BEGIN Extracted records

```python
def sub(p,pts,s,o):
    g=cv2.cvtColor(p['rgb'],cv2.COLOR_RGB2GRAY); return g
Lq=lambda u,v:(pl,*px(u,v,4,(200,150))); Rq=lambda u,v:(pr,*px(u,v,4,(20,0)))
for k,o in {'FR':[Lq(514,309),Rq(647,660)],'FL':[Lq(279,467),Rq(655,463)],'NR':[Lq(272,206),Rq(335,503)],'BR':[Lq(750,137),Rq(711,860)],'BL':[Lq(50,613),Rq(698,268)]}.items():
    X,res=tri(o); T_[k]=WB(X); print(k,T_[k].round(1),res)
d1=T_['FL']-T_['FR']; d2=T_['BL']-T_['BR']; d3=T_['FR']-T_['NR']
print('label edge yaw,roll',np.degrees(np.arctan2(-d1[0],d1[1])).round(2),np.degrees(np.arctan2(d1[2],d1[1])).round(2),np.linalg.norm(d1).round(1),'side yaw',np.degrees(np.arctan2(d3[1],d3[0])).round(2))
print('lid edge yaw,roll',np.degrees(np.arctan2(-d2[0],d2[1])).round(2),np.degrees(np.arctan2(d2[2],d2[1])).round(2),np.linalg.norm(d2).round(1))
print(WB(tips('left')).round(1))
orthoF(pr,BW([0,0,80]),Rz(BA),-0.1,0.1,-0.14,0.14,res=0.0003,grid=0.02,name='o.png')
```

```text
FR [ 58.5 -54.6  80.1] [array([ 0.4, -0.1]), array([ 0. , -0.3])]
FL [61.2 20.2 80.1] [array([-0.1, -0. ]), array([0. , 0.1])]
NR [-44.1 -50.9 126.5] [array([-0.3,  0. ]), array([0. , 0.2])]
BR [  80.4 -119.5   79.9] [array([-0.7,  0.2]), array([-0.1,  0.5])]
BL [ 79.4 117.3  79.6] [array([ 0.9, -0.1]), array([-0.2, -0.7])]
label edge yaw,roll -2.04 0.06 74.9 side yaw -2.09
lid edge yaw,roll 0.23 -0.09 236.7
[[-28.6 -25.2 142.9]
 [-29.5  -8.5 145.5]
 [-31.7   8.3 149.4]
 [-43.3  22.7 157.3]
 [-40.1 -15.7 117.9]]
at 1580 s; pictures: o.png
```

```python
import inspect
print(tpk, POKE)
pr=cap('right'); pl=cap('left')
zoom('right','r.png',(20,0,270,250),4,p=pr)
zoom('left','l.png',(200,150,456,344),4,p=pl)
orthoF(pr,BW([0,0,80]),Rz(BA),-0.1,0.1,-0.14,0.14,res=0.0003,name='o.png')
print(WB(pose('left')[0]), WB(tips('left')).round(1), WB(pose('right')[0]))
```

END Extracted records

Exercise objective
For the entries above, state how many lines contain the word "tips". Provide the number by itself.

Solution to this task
2